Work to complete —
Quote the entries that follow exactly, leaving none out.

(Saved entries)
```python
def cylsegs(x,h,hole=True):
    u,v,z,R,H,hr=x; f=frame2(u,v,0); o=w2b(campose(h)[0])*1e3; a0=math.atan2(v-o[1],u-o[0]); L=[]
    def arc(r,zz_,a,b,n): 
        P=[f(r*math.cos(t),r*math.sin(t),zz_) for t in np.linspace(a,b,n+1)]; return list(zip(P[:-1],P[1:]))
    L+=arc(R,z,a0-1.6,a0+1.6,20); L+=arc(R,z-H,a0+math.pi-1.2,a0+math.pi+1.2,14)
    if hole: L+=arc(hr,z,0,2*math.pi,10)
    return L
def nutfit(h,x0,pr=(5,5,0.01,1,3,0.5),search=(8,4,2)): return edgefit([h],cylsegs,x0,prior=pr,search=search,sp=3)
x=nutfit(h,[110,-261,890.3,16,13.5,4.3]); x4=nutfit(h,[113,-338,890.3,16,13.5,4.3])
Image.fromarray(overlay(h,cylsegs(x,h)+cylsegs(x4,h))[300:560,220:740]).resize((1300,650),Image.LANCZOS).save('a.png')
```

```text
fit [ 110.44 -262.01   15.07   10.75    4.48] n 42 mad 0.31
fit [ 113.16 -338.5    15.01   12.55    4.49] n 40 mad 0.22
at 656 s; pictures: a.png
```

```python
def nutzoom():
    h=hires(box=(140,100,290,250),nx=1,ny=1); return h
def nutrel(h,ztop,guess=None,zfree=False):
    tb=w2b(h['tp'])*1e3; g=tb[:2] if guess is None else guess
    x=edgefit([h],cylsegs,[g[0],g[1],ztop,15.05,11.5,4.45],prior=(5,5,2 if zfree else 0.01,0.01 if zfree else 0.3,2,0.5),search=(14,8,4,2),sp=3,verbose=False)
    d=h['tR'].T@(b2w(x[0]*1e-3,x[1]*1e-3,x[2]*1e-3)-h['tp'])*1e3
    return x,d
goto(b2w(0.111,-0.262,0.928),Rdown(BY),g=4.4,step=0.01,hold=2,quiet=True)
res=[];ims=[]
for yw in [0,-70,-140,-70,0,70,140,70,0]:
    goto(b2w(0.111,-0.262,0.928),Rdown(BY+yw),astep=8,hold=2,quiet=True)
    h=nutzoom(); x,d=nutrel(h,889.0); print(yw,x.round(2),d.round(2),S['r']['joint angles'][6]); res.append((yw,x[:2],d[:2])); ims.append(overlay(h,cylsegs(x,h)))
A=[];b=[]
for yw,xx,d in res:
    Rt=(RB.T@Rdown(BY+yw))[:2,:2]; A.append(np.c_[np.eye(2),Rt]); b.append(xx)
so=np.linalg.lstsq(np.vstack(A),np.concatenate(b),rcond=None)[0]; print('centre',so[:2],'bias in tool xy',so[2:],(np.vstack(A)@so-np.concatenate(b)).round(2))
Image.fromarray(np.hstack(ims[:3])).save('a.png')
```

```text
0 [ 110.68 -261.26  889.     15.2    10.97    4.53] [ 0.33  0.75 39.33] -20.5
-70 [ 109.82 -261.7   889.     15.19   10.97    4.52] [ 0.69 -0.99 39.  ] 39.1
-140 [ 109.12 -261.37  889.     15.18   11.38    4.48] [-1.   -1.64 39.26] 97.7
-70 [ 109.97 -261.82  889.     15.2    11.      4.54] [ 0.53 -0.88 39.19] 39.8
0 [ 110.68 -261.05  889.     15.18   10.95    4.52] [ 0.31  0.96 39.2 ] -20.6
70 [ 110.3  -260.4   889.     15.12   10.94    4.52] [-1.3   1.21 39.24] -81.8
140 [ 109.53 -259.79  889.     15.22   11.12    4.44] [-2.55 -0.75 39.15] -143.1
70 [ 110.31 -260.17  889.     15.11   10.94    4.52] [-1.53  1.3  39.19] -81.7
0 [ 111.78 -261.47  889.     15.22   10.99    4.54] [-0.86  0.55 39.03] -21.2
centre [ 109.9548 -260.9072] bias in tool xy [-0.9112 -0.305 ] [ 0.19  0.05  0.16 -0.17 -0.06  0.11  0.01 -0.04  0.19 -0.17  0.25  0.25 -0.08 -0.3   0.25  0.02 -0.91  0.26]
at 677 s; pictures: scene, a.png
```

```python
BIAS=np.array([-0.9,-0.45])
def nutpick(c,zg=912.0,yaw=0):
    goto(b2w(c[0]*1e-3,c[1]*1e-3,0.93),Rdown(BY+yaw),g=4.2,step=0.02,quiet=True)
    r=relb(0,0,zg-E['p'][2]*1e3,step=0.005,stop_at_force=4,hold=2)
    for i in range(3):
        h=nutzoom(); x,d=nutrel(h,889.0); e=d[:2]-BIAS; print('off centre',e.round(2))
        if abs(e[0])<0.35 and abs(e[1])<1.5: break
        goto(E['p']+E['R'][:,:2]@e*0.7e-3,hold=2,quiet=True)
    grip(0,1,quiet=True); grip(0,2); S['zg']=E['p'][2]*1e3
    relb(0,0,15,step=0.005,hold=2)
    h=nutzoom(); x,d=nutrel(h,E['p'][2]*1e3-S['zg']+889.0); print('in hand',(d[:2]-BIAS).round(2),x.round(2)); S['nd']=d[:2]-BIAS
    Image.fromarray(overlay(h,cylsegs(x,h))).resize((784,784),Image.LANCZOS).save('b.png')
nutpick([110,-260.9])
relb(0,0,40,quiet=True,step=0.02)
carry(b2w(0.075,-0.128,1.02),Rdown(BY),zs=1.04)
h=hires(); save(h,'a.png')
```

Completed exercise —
```python
def cylsegs(x,h,hole=True):
    u,v,z,R,H,hr=x; f=frame2(u,v,0); o=w2b(campose(h)[0])*1e3; a0=math.atan2(v-o[1],u-o[0]); L=[]
    def arc(r,zz_,a,b,n): 
        P=[f(r*math.cos(t),r*math.sin(t),zz_) for t in np.linspace(a,b,n+1)]; return list(zip(P[:-1],P[1:]))
    L+=arc(R,z,a0-1.6,a0+1.6,20); L+=arc(R,z-H,a0+math.pi-1.2,a0+math.pi+1.2,14)
    if hole: L+=arc(hr,z,0,2*math.pi,10)
    return L
def nutfit(h,x0,pr=(5,5,0.01,1,3,0.5),search=(8,4,2)): return edgefit([h],cylsegs,x0,prior=pr,search=search,sp=3)
x=nutfit(h,[110,-261,890.3,16,13.5,4.3]); x4=nutfit(h,[113,-338,890.3,16,13.5,4.3])
Image.fromarray(overlay(h,cylsegs(x,h)+cylsegs(x4,h))[300:560,220:740]).resize((1300,650),Image.LANCZOS).save('a.png')
```

```text
fit [ 110.44 -262.01   15.07   10.75    4.48] n 42 mad 0.31
fit [ 113.16 -338.5    15.01   12.55    4.49] n 40 mad 0.22
at 656 s; pictures: a.png
```

```python
def nutzoom():
    h=hires(box=(140,100,290,250),nx=1,ny=1); return h
def nutrel(h,ztop,guess=None,zfree=False):
    tb=w2b(h['tp'])*1e3; g=tb[:2] if guess is None else guess
    x=edgefit([h],cylsegs,[g[0],g[1],ztop,15.05,11.5,4.45],prior=(5,5,2 if zfree else 0.01,0.01 if zfree else 0.3,2,0.5),search=(14,8,4,2),sp=3,verbose=False)
    d=h['tR'].T@(b2w(x[0]*1e-3,x[1]*1e-3,x[2]*1e-3)-h['tp'])*1e3
    return x,d
goto(b2w(0.111,-0.262,0.928),Rdown(BY),g=4.4,step=0.01,hold=2,quiet=True)
res=[];ims=[]
for yw in [0,-70,-140,-70,0,70,140,70,0]:
    goto(b2w(0.111,-0.262,0.928),Rdown(BY+yw),astep=8,hold=2,quiet=True)
    h=nutzoom(); x,d=nutrel(h,889.0); print(yw,x.round(2),d.round(2),S['r']['joint angles'][6]); res.append((yw,x[:2],d[:2])); ims.append(overlay(h,cylsegs(x,h)))
A=[];b=[]
for yw,xx,d in res:
    Rt=(RB.T@Rdown(BY+yw))[:2,:2]; A.append(np.c_[np.eye(2),Rt]); b.append(xx)
so=np.linalg.lstsq(np.vstack(A),np.concatenate(b),rcond=None)[0]; print('centre',so[:2],'bias in tool xy',so[2:],(np.vstack(A)@so-np.concatenate(b)).round(2))
Image.fromarray(np.hstack(ims[:3])).save('a.png')
```

```text
0 [ 110.68 -261.26  889.     15.2    10.97    4.53] [ 0.33  0.75 39.33] -20.5
-70 [ 109.82 -261.7   889.     15.19   10.97    4.52] [ 0.69 -0.99 39.  ] 39.1
-140 [ 109.12 -261.37  889.     15.18   11.38    4.48] [-1.   -1.64 39.26] 97.7
-70 [ 109.97 -261.82  889.     15.2    11.      4.54] [ 0.53 -0.88 39.19] 39.8
0 [ 110.68 -261.05  889.     15.18   10.95    4.52] [ 0.31  0.96 39.2 ] -20.6
70 [ 110.3  -260.4   889.     15.12   10.94    4.52] [-1.3   1.21 39.24] -81.8
140 [ 109.53 -259.79  889.     15.22   11.12    4.44] [-2.55 -0.75 39.15] -143.1
70 [ 110.31 -260.17  889.     15.11   10.94    4.52] [-1.53  1.3  39.19] -81.7
0 [ 111.78 -261.47  889.     15.22   10.99    4.54] [-0.86  0.55 39.03] -21.2
centre [ 109.9548 -260.9072] bias in tool xy [-0.9112 -0.305 ] [ 0.19  0.05  0.16 -0.17 -0.06  0.11  0.01 -0.04  0.19 -0.17  0.25  0.25 -0.08 -0.3   0.25  0.02 -0.91  0.26]
at 677 s; pictures: scene, a.png
```

```python
BIAS=np.array([-0.9,-0.45])
def nutpick(c,zg=912.0,yaw=0):
    goto(b2w(c[0]*1e-3,c[1]*1e-3,0.93),Rdown(BY+yaw),g=4.2,step=0.02,quiet=True)
    r=relb(0,0,zg-E['p'][2]*1e3,step=0.005,stop_at_force=4,hold=2)
    for i in range(3):
        h=nutzoom(); x,d=nutrel(h,889.0); e=d[:2]-BIAS; print('off centre',e.round(2))
        if abs(e[0])<0.35 and abs(e[1])<1.5: break
        goto(E['p']+E['R'][:,:2]@e*0.7e-3,hold=2,quiet=True)
    grip(0,1,quiet=True); grip(0,2); S['zg']=E['p'][2]*1e3
    relb(0,0,15,step=0.005,hold=2)
    h=nutzoom(); x,d=nutrel(h,E['p'][2]*1e3-S['zg']+889.0); print('in hand',(d[:2]-BIAS).round(2),x.round(2)); S['nd']=d[:2]-BIAS
    Image.fromarray(overlay(h,cylsegs(x,h))).resize((784,784),Image.LANCZOS).save('b.png')
nutpick([110,-260.9])
relb(0,0,40,quiet=True,step=0.02)
carry(b2w(0.075,-0.128,1.02),Rdown(BY),zs=1.04)
h=hires(); save(h,'a.png')
```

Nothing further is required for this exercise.